Flamencas en libertad, en rama, salvajes, sin filtros, tan empoderadas como Melchora Ortega con mantón y por alegrías de Córdoba, como Pilar Ogalla cantando (sí, cantando) y bailando, abanico en mano, guantes rojos, sus tanguillos de Cádiz. Qué alegría cuando no hay pretensiones, cuando solo está el disfrute por el disfrute, y cuando, aun así, hay un hilo conductor y un relato en escena bien amarrado.
Arriba hay metáforas, huellas y símbolos de muchos sueños truncados, mucha frustración por carreras que se perdieron por miedo, trayectorias cortadas en seco porque alguien las señaló o dijo que no iban a ninguna parte. Y frente a las partes más sombrías, hay un grito de libertad, una eclosión de arte desprejuiciado y disfrutón. Un estallido de puro divertimento y color. Por la hora de la función, seis y media de la tarde, por lo recoleto del escenario, Sala Compañía, casi café cantante de media tarde. Variedades Ortega, pasen y vean.
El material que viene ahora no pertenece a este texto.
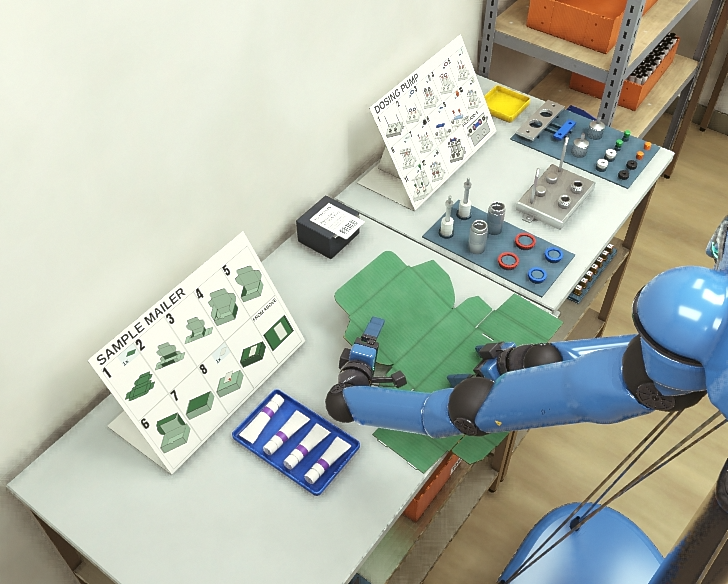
Flamencas de película, que ha estrenado en el 25 Festival de Jerez, comienza con la mítica cabecera de la Metro, con una Melchora que ruge como una leona al son reivindicativo, autorreferencial, de proclamar su libertad para cantar, bailar, recitar o hacer lo que le venga en gana. Es el espíritu de la Memole, aquella alter ego que ya destapó en Por los pelos, y que ahora ofrece doble o triple sesión de espectáculo al que se le ve el mimo con el que está trabajado. Muy cuidado de luces y vestuario, con un libreto riquísimo en música y letra, repleto de estilos que se hibridan, que viajan de aquí para allá en la voz de Melchora, en la música de estas seis magníficas.
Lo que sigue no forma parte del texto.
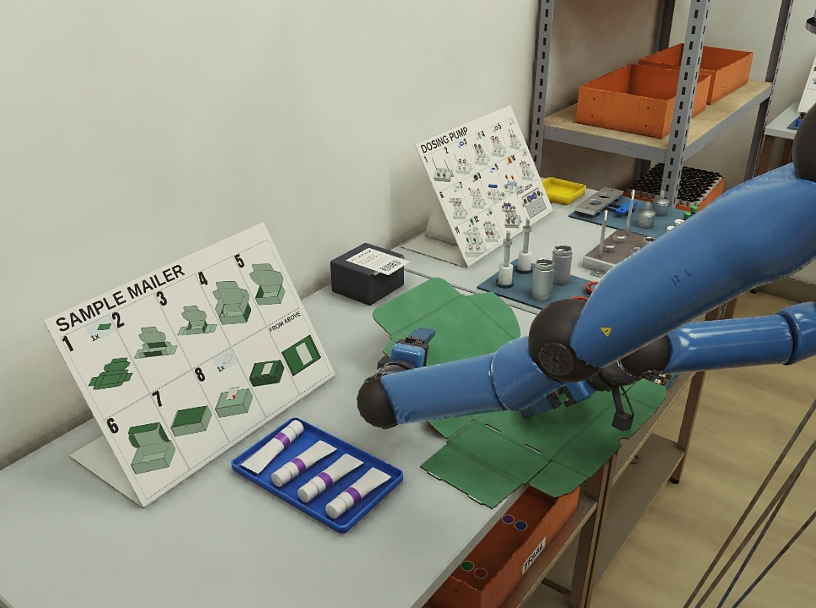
Ni los altibajos del estreno —el ritmo va de menos a más—, ni alguna que otra transición menos afinada, desmerecen esta propuesta cuyo peso recae en Melchora Ortega, pero que en fondo y forma se revela como un show coral, donde todas las integrantes del elenco, mujeres todas, enarbolan la bandera del flamenco y la sororidad. Donde todas tienen su espacio de protagonismo y lucimiento artístico, ya sea el piano de la japonesa Mai Kikuchi por soleá apolá, la soberbia guitarra flamenca de la portuense Antonia Jiménez en sus aires de Levante, o el virtuosismo multinstrumental de la jerezana Elena Jiménez, domadora de medusas que lo mismo luce con clarinete, acordeón, piano toy que con una inquietante zanfoña que reverbera en la voz de una cantaora que viaja por la chanson, el cuplé, el recitado y el fandango, como pájaro que salta a su antojo de rama en rama.
Entre bambalinas, se siente el pulso escénico de Paco López, prestidigitador que con habilidad es capaz de estar presente sin que se le note. La ranchera Payaso, la rumba Estoy como nunca —siempre Lola—, y las bulerías se abren paso entre la negrura de la seguiriya a palo seco o la liviana. Un clímax final donde la alegría vence a la tragedia, pero donde también se hace ver que las horitas de dulce no se entenderían sin los momentos amargos. Un espectáculo donde queda demostrado que la que canta, su mal espanta, pero que también lo espantan las que bailan, jalean, tocan, sienten o, como en nuestro caso, nos dejamos llevar por los caprichos del arte en estado de gracia durante hora y cuarto de recital.